“Pero algunos perversos dijeron: ¿Cómo nos ha de salvar éste (Saúl)? Y le tuvieron en poco (…); mas él disimuló”.
1 Samuel 10:27
Saúl justo había sido elegido como rey por el pueblo de Israel, pero algunos del pueblo lo menospreciaron y difamaron. Pese a que su vida lamentablemente terminó en tragedia, al inicio de su “carrera” había sido una persona llena del Espíritu de Dios. Normalmente, un rey castiga a la gente que lo menosprecia y calumnia, no así Saúl.
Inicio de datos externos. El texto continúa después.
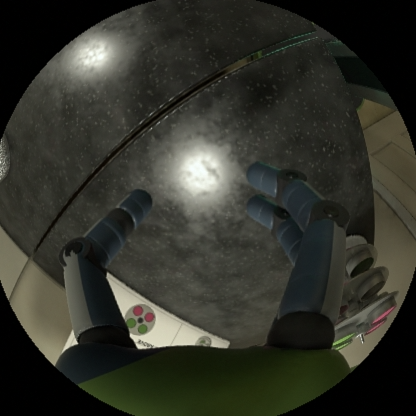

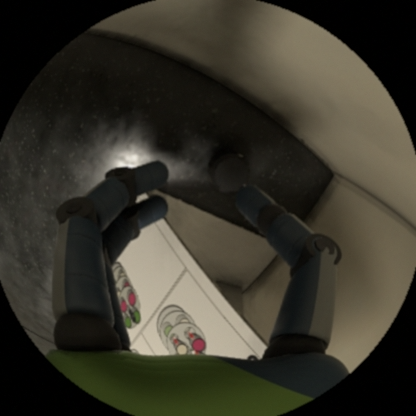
A propósito hizo como que no escuchó, y no permitió que una raíz de amargura se arraigara en su corazón. ¡Qué rápido tendemos a pagar mal por mal, si no es inmediatamente, entonces ni bien se dé la oportunidad de hacerlo! Algún tiempo después, cuando Saúl obtuvo una gran victoria, su gente le sugirió que matara a aquellos que le querían hacer el mal. Pero él respondió: “No morirá hoy ninguno, porque hoy Jehová ha dado salvación en Israel” (1 Samuel 11:13). Él no se dejó gobernar por la arrogancia, sino que permaneció humilde. La soberbia siempre reacciona con sensibilidad desmedida. Pero Saúl dejó en manos de Dios el castigo a las malas lenguas. Él veía la gran salvación de Dios, ¿cómo no sería misericordioso él también? Intercedió por esas personas con el mismo espíritu que tenía Jesús: “Padre, perdónalos, porque no saben lo que hacen” (Lucas 23:34). Como consecuencia experimentó gozo y adoración. Dios es tan bueno con nosotros que nos ha regalado el perdón a través del sacrificio de Jesús en la cruz. Él nos perdonó todo. Y una y otra vez podemos acudir a su perdón. ¿No deberíamos nosotros también perdonar a otros? La Palabra de Dios dice: “Y perdónanos nuestras deudas, como también nosotros perdonamos a nuestros deudores” (Mateo 6:12).